Recentemente, um novo tipo de burla chamou a atenção, na Irlanda, onde uma mulher foi lesada em mil euros quando foi pagar o estacionamento através de um código QR. O caso ocorreu na localidade irlandesa de Greystones e teve registo no Greystones Guide (13/10/2024), chegando a ter eco em publicações em português (ver "Foi pagar e perdeu mil euros", Executive Digest, 18/10/2024). Trata-se de uma faceta alarmante da evolução dos ciberataques: a manipulação dos cada vez mais comuns códigos QR. Este ataque, conhecido como quishing, é uma nova modalidade do já familiar phishing e ilustra como a tecnologia, que parecia facilitar-nos a vida, pode também tornar-se uma porta de entrada para esquemas fraudulentos. A questão que se coloca, no entanto, vai além da segurança cibernética – está também no campo da linguagem.
A palavra quishing é um neologismo formado pela combinação do q (que, em inglês, se lê "kiú") da sigla QR (de QR Code, ou Quick Response) com a truncação -ishing, retirado de phishing. Já phishing forma-se a partir do gerúndio e nome inglês fishing («pesca»), numa alusão a pescar vítimas com iscas falsas – neste caso, e-mails («correio eletrónico»), links («ligações») ou páginas fraudulentas que imitam serviços legítimos para obter informações confidenciais (ver, em inglês, o que se diz sobre a formação de phishing no Online Etymology Dictionary). O termo difundiu-se de tal modo que foi assimilado diretamente pela língua portuguesa, sem tradução. Seguindo esse padrão, quishing surge como uma variante específica do phishing, em que a "isca" é um código QR que redireciona o utilizador para sites («sítio eletrónicos») maliciosos.
A facilidade com que vocábulos como phishing, e agora quishing, entram no vocabulário corrente, sem qualquer adaptação, levanta uma questão interessante no campo linguístico. Observa-se uma tendência cada vez maior para incorporar anglicismos no português, sobretudo em áreas como a cibersegurança, onde o desenvolvimento tecnológico se verifica, em grande parte, em países de língua inglesa. Quishing, embora recente, já começa a surgir nas notícias e conversas do dia a dia, tal como aconteceu com phishing. Esta evolução linguística reflete a globalização do ciberespaço, mas também sublinha a dificuldade de criar equivalentes diretos em português para termos tão específicos e amplamente utilizados.

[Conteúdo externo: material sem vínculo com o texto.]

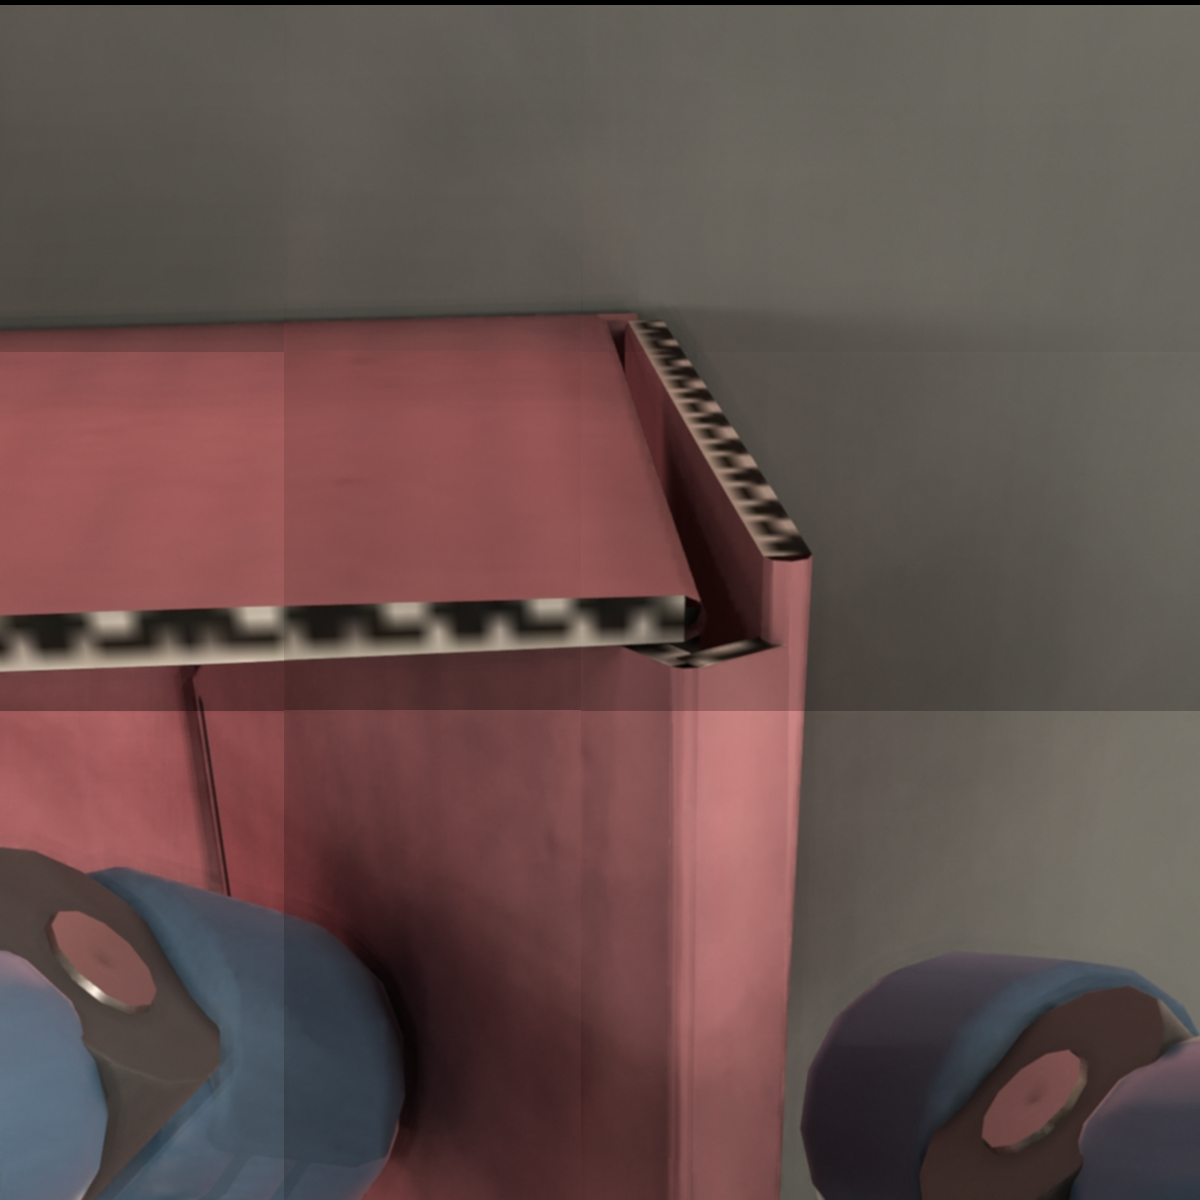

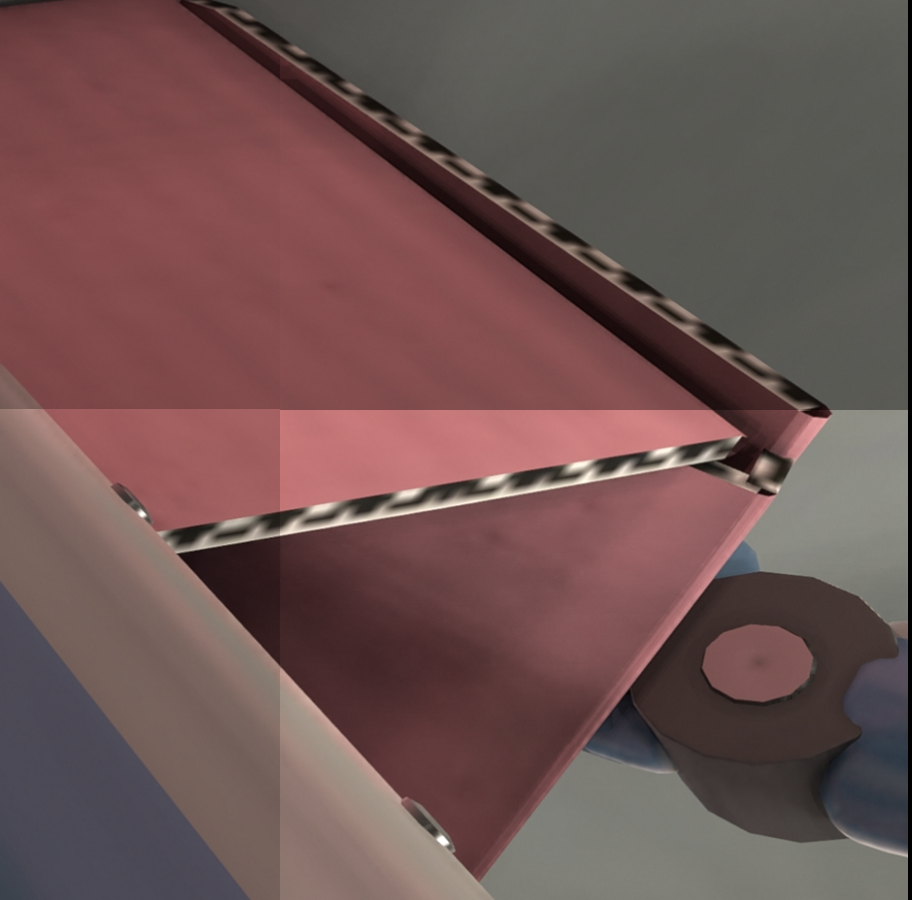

Embora a terminologia reflita o dinamismo da era digital, também levanta o debate sobre a necessidade de encontrar alternativas em português para evitar uma sobrecarga de anglicismos que, em última análise, podem dificultar a compreensão entre falantes menos familiarizados com a língua inglesa. Por outro lado, a acumulação de anglicismos em áreas tecnológicas pode também indiciar o empobrecimento do vocabulário técnico nos moldes característicos da língua portuguesa. Convém, portanto, referir a tradução de phishing por ciberiscagem, termo que tem algum uso, pelo menos, em documentos em português produzidos no contexto da União Europeia (ver "Cibersegurança social: engenharia social", última revisão 11/01/2024). Outra entidade, a APDSI (Associação para a Promoção e Desenvolvimento da Sociedade da Informação) apresenta outras soluções, mais analíticas, no seu glossário: «falsificação de interface» e «mistificação de interface».
No entanto, é igualmente importante reconhecer que certos termos, pela sua especificidade e uso técnico, se consolidam no vocabulário de forma natural. Phishing e quishing são exemplos disso – termos universais no campo da cibersegurança, cuja função no vocabulário técnico já está estabelecida e amplamente compreendida. É o que acontece com phishing e quishing, que constam do glossário do Centro Nacional de Segurança de Portugal (CNSP). Mesmo assim, não poderia a CNSP incluir também ou propor palavras portuguesas capazes de traduzir e substituir os anglicismos?
Enfim, na tecnologia informática, domina a língua inglesa cuja flexibilidade morfológica e lexical consegue dar conta de forma expressiva e sucinta das atuais dinâmicas (positivas e negativas) da vida contemporânea. As palavras phishing e quishing são disso exemplo, e compreende-se que se enraízem noutras línguas, incluindo o português. Mas não se correrá o risco de, aos poucos, a língua portuguesa perder força criativa, deixando-se acantonar em usos não especializados?